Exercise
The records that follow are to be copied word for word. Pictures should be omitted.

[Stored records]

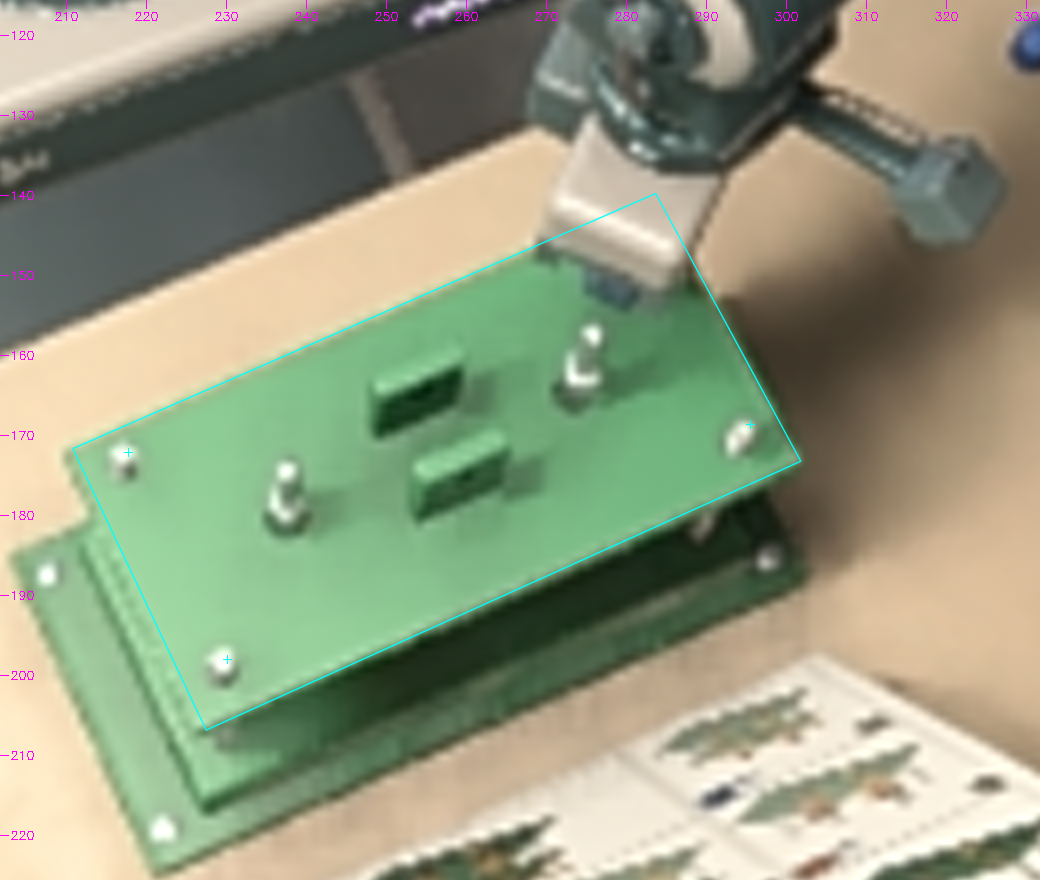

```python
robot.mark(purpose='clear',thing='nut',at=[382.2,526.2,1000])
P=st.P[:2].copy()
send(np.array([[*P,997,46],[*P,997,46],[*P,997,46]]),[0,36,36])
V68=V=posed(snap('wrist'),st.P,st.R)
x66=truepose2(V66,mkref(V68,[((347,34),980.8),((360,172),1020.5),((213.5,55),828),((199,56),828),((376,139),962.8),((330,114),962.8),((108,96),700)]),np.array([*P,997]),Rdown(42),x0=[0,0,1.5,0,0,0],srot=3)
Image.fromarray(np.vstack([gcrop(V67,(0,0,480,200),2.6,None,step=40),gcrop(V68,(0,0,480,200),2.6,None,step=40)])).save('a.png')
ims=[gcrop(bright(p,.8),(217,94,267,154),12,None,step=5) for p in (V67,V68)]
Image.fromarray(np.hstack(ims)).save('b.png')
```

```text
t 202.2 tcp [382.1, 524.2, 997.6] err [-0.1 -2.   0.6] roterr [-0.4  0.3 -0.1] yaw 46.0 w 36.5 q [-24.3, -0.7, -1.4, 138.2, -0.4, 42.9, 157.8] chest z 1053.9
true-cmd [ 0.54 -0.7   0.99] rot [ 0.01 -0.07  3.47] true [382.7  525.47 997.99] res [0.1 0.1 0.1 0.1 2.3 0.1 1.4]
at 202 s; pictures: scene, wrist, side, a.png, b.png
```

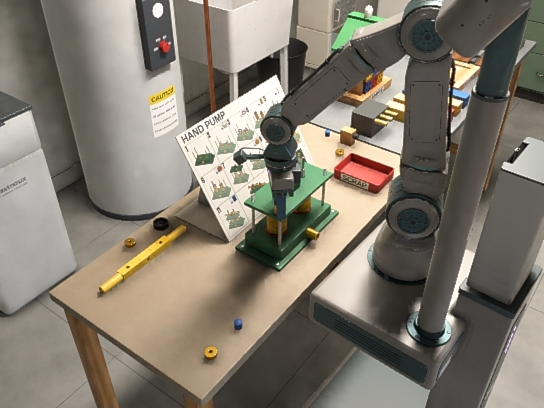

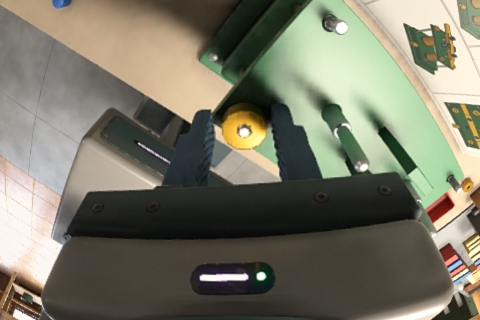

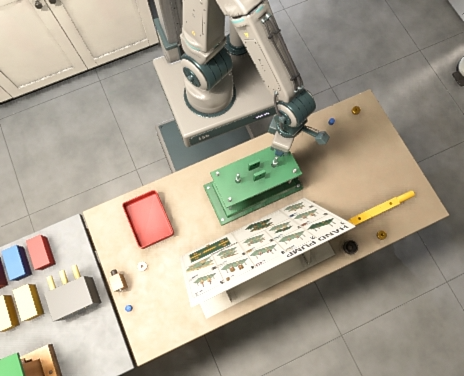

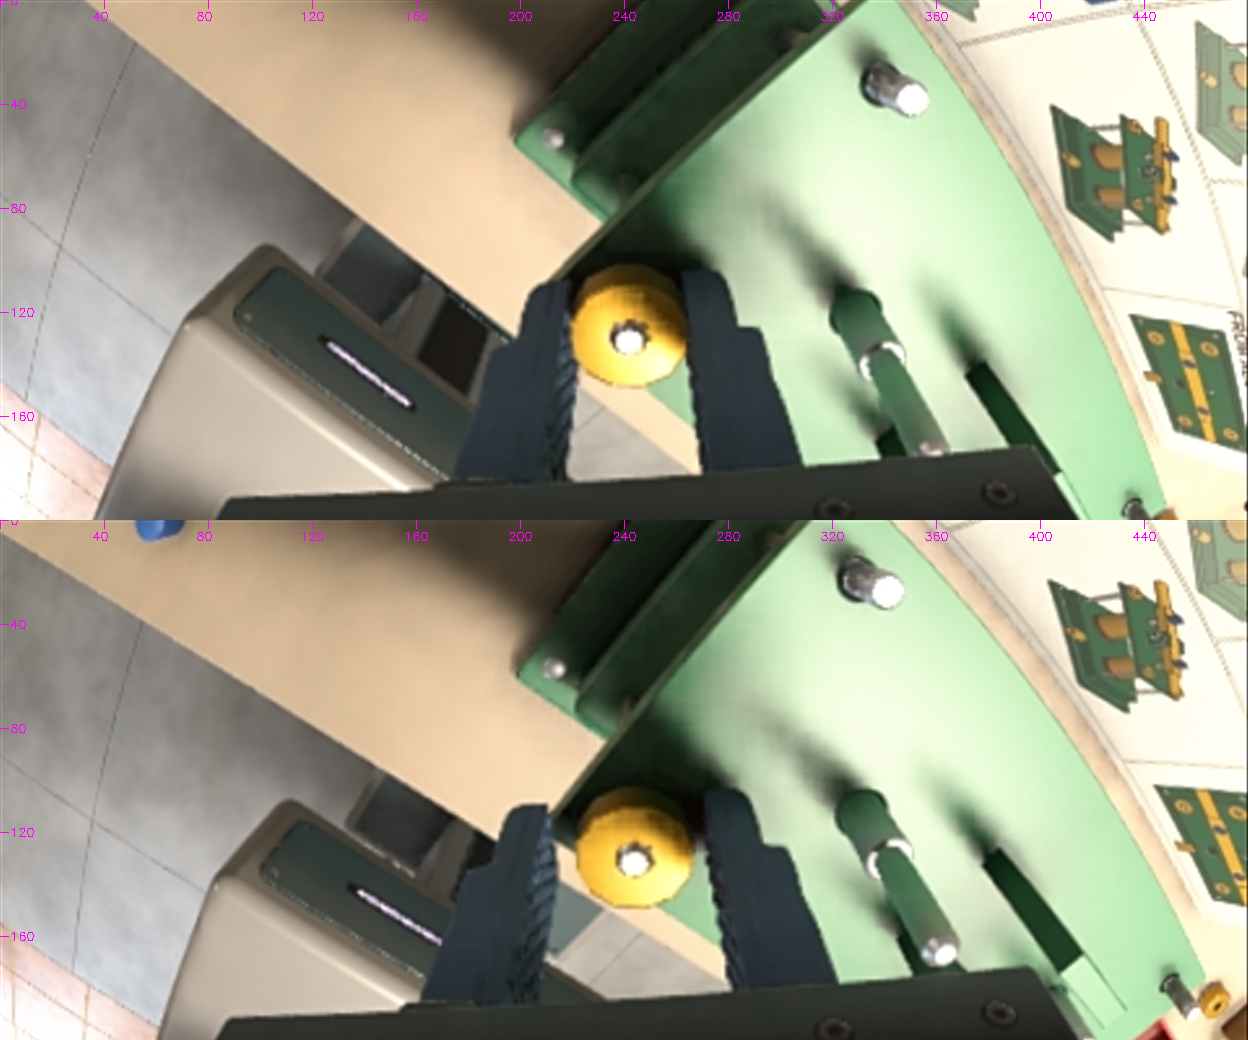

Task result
```python
robot.mark(purpose='clear',thing='nut',at=[382.2,526.2,1000])
P=st.P[:2].copy()
send(np.array([[*P,997,46],[*P,997,46],[*P,997,46]]),[0,36,36])
V68=V=posed(snap('wrist'),st.P,st.R)
x66=truepose2(V66,mkref(V68,[((347,34),980.8),((360,172),1020.5),((213.5,55),828),((199,56),828),((376,139),962.8),((330,114),962.8),((108,96),700)]),np.array([*P,997]),Rdown(42),x0=[0,0,1.5,0,0,0],srot=3)
Image.fromarray(np.vstack([gcrop(V67,(0,0,480,200),2.6,None,step=40),gcrop(V68,(0,0,480,200),2.6,None,step=40)])).save('a.png')
ims=[gcrop(bright(p,.8),(217,94,267,154),12,None,step=5) for p in (V67,V68)]
Image.fromarray(np.hstack(ims)).save('b.png')
```

```text
t 202.2 tcp [382.1, 524.2, 997.6] err [-0.1 -2.   0.6] roterr [-0.4  0.3 -0.1] yaw 46.0 w 36.5 q [-24.3, -0.7, -1.4, 138.2, -0.4, 42.9, 157.8] chest z 1053.9
true-cmd [ 0.54 -0.7   0.99] rot [ 0.01 -0.07  3.47] true [382.7  525.47 997.99] res [0.1 0.1 0.1 0.1 2.3 0.1 1.4]
at 202 s; pictures: scene, wrist, side, a.png, b.png
```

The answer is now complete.